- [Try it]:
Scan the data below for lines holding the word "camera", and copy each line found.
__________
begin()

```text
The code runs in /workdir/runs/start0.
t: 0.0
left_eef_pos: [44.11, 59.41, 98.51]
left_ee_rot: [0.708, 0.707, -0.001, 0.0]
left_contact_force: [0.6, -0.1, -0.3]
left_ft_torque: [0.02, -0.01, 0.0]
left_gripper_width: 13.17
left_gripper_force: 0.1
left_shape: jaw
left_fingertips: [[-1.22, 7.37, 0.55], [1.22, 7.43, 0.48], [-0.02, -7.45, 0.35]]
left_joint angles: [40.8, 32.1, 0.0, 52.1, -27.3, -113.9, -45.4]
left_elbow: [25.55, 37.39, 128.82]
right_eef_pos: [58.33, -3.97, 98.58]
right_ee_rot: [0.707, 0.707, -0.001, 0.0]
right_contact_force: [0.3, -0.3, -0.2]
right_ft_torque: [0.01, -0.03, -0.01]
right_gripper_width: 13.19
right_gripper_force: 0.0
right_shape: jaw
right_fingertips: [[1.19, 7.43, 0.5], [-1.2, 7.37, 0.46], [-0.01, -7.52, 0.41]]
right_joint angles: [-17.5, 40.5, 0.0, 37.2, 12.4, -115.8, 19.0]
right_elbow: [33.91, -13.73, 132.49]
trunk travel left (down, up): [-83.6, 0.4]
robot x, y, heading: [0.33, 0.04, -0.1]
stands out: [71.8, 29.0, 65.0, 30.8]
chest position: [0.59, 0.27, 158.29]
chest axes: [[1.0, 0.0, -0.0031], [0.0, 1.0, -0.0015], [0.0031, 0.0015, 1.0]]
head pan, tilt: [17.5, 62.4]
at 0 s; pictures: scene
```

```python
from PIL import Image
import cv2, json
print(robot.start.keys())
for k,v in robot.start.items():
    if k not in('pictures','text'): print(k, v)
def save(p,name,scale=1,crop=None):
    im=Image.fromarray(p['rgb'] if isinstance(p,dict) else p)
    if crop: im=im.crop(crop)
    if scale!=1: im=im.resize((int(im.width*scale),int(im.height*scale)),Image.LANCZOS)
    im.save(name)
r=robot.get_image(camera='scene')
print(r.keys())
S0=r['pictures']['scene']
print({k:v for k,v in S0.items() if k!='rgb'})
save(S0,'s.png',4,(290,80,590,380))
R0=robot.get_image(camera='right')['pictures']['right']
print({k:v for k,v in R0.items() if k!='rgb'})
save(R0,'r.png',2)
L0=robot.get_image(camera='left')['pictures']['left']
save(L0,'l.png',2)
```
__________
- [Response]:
r=robot.get_image(camera='scene')
R0=robot.get_image(camera='right')['pictures']['right']
L0=robot.get_image(camera='left')['pictures']['left']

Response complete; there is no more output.